If you think that the story would be fantastic to see and not really a good story to tell then you don’t really have that option. But, if it’s something that you think the storytelling would kind of contrast with. And a great example is in Jaws. So there’s Robert Shaw delivering that amazing story about what it was like floating in the water after the USS Indianapolis is hit a torpedo I think. And they’re all floating in the water and then the sharks come.

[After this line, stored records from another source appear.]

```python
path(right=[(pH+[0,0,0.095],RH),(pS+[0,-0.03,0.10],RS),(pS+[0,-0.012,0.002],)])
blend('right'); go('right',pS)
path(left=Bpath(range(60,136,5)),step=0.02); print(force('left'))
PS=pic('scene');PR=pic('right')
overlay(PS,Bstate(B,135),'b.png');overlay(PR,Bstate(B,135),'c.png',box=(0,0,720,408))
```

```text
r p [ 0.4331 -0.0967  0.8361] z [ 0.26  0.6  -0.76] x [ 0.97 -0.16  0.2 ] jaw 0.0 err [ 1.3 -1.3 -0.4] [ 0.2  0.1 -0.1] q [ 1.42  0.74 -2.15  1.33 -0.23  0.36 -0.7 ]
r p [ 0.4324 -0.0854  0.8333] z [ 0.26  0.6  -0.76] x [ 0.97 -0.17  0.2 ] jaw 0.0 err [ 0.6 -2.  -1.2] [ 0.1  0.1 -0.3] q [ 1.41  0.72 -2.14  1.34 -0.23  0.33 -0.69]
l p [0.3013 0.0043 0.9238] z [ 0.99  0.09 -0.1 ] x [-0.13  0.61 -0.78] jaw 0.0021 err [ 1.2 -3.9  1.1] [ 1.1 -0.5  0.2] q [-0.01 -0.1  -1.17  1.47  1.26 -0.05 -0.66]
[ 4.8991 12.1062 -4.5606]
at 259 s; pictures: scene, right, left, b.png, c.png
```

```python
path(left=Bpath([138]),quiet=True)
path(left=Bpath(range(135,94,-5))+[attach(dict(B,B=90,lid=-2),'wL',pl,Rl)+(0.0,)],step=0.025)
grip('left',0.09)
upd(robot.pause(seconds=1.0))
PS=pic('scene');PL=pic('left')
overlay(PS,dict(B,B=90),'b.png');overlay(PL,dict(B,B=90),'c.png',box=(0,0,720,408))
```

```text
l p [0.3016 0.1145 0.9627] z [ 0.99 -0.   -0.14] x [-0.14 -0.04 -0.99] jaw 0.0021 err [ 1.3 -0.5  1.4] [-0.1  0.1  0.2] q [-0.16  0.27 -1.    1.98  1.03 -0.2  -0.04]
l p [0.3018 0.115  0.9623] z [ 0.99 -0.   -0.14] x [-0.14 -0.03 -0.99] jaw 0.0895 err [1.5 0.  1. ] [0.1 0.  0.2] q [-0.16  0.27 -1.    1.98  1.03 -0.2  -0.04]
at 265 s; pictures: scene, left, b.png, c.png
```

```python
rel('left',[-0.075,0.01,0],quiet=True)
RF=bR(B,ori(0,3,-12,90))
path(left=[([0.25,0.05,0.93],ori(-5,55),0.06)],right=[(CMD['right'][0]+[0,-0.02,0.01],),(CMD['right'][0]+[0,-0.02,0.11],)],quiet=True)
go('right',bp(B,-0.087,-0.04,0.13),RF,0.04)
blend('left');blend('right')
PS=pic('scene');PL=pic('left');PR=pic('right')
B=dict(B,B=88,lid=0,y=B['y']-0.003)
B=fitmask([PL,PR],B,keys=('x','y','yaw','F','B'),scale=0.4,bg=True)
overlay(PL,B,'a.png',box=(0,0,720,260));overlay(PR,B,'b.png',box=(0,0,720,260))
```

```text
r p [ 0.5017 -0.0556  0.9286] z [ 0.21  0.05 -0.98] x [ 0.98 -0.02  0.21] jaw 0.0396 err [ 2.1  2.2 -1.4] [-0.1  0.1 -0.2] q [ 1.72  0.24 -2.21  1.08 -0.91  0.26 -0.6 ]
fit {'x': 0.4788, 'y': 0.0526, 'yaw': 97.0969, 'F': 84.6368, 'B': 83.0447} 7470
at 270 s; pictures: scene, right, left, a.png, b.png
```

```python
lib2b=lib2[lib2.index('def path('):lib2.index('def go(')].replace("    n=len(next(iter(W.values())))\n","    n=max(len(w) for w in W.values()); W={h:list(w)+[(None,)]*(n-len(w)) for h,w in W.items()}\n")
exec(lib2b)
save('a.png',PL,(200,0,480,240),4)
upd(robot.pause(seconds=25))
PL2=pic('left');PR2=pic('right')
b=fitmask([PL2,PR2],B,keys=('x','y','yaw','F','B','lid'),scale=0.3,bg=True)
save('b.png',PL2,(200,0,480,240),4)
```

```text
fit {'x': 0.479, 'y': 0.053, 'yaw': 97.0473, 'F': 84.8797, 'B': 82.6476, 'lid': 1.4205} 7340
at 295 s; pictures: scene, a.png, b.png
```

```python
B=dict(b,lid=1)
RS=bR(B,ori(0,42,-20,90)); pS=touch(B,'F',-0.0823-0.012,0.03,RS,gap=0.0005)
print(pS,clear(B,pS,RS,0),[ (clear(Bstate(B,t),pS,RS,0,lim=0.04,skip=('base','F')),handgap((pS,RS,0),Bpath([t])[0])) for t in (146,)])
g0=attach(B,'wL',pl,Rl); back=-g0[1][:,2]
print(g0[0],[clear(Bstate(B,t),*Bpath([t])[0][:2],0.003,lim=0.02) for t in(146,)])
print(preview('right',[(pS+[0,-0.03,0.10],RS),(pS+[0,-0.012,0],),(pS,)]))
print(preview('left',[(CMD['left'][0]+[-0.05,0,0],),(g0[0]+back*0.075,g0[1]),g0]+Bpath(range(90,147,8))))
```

Well, you could say it, but then it’s sort of like, oh look, a camera is there and people are in the water and it’s a big action sequence and people are screaming. But having him kind of tell that story with that weird smile on his face because that’s how he covers up the pain, and he’s slightly drunk, and you can tell every now and then inside of the story he starts to reveal feelings and then, no, not at all. And the way he ends it as if to say, “Well, there you go. Anyway, we delivered the bomb.” That becomes fascinating because now the story isn’t about plot, the story is about character. So that’s your choice. You’ve got to figure it out. You’ve got to feel it.

**John:** Yeah. I would say that whatever movie or TV show you’re doing you also are setting some rules for yourself about are you the kind of thing that tells stories or flashes back. And if there’s one flashback in the whole movie or the whole TV series well that’s weird. It feels like you’re just breaking the rules to tell that one thing. So there has to be a really good reason why you are doing that thing.

Also, you need to ask yourself do you have a good person to tell that story. Is there a person who actually would be an interesting narrator to tell that story and who their choice to tell that story within the scene is meaningful and makes sense? Because it’s not just the story. It’s the scene in which the story is being told. And if you have that moment where it actually really makes sense for this character at this moment to tell that story, that’s awesome. But if you’re just dumping information at the audience that probably is pushing you back more towards a this is the movie wants to tell you, show you what happened, versus this character wants to tell you what happened.

**Craig:** Yeah. You never want your story to feel like, oh, they just needed to save money. Or, oh, they just needed you to know a whole big bunch of crap and they didn’t want to make you sit through all of it because it’s boring. It’s got to be a great story. That’s the key. It’s got to be a great story.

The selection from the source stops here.